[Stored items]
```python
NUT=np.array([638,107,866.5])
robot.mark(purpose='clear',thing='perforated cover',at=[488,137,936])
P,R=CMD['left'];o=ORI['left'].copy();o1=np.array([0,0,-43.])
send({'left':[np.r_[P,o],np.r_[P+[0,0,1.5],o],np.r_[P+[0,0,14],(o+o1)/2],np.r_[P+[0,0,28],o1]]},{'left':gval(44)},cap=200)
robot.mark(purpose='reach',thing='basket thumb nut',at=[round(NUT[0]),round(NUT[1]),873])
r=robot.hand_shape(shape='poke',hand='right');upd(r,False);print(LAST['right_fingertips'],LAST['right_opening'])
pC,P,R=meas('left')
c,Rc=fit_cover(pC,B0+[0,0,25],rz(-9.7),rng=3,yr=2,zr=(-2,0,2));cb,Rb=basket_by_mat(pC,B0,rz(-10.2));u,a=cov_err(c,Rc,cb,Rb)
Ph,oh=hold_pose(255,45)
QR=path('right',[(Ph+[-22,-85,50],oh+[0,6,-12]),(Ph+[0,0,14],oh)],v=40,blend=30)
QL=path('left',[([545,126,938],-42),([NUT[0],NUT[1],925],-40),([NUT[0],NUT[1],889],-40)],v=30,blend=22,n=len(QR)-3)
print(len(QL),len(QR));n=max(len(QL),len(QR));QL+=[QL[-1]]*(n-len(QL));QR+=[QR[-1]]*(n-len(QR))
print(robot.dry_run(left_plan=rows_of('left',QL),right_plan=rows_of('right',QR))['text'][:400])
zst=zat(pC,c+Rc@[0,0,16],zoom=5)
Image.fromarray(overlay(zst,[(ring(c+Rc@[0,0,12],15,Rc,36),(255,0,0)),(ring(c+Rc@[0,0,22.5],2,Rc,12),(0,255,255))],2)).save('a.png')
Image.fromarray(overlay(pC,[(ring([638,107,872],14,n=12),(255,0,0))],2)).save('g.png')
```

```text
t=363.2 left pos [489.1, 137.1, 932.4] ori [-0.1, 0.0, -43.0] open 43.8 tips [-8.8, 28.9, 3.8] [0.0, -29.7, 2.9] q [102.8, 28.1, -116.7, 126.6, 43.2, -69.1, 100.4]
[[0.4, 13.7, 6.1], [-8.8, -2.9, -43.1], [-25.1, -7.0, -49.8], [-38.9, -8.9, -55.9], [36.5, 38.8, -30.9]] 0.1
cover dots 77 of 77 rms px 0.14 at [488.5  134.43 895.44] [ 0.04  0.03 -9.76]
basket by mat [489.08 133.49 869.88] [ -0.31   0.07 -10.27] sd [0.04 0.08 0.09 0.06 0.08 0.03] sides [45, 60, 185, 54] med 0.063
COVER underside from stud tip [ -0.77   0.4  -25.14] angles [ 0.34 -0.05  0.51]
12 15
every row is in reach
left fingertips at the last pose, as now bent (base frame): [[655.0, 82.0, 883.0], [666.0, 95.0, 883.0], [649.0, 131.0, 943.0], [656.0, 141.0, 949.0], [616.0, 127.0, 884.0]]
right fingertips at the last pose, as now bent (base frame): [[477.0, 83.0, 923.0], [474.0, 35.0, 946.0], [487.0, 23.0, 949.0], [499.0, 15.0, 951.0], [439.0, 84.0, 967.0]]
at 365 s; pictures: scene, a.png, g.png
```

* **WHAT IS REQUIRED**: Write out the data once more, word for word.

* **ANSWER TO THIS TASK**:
```python
NUT=np.array([638,107,866.5])
robot.mark(purpose='clear',thing='perforated cover',at=[488,137,936])
P,R=CMD['left'];o=ORI['left'].copy();o1=np.array([0,0,-43.])
send({'left':[np.r_[P,o],np.r_[P+[0,0,1.5],o],np.r_[P+[0,0,14],(o+o1)/2],np.r_[P+[0,0,28],o1]]},{'left':gval(44)},cap=200)
robot.mark(purpose='reach',thing='basket thumb nut',at=[round(NUT[0]),round(NUT[1]),873])
r=robot.hand_shape(shape='poke',hand='right');upd(r,False);print(LAST['right_fingertips'],LAST['right_opening'])
pC,P,R=meas('left')
c,Rc=fit_cover(pC,B0+[0,0,25],rz(-9.7),rng=3,yr=2,zr=(-2,0,2));cb,Rb=basket_by_mat(pC,B0,rz(-10.2));u,a=cov_err(c,Rc,cb,Rb)
Ph,oh=hold_pose(255,45)
QR=path('right',[(Ph+[-22,-85,50],oh+[0,6,-12]),(Ph+[0,0,14],oh)],v=40,blend=30)
QL=path('left',[([545,126,938],-42),([NUT[0],NUT[1],925],-40),([NUT[0],NUT[1],889],-40)],v=30,blend=22,n=len(QR)-3)
print(len(QL),len(QR));n=max(len(QL),len(QR));QL+=[QL[-1]]*(n-len(QL));QR+=[QR[-1]]*(n-len(QR))
print(robot.dry_run(left_plan=rows_of('left',QL),right_plan=rows_of('right',QR))['text'][:400])
zst=zat(pC,c+Rc@[0,0,16],zoom=5)
Image.fromarray(overlay(zst,[(ring(c+Rc@[0,0,12],15,Rc,36),(255,0,0)),(ring(c+Rc@[0,0,22.5],2,Rc,12),(0,255,255))],2)).save('a.png')
Image.fromarray(overlay(pC,[(ring([638,107,872],14,n=12),(255,0,0))],2)).save('g.png')
```

```text
t=363.2 left pos [489.1, 137.1, 932.4] ori [-0.1, 0.0, -43.0] open 43.8 tips [-8.8, 28.9, 3.8] [0.0, -29.7, 2.9] q [102.8, 28.1, -116.7, 126.6, 43.2, -69.1, 100.4]
[[0.4, 13.7, 6.1], [-8.8, -2.9, -43.1], [-25.1, -7.0, -49.8], [-38.9, -8.9, -55.9], [36.5, 38.8, -30.9]] 0.1
cover dots 77 of 77 rms px 0.14 at [488.5  134.43 895.44] [ 0.04  0.03 -9.76]
basket by mat [489.08 133.49 869.88] [ -0.31   0.07 -10.27] sd [0.04 0.08 0.09 0.06 0.08 0.03] sides [45, 60, 185, 54] med 0.063
COVER underside from stud tip [ -0.77   0.4  -25.14] angles [ 0.34 -0.05  0.51]
12 15
every row is in reach
left fingertips at the last pose, as now bent (base frame): [[655.0, 82.0, 883.0], [666.0, 95.0, 883.0], [649.0, 131.0, 943.0], [656.0, 141.0, 949.0], [616.0, 127.0, 884.0]]
right fingertips at the last pose, as now bent (base frame): [[477.0, 83.0, 923.0], [474.0, 35.0, 946.0], [487.0, 23.0, 949.0], [499.0, 15.0, 951.0], [439.0, 84.0, 967.0]]
at 365 s; pictures: scene, a.png, g.png
```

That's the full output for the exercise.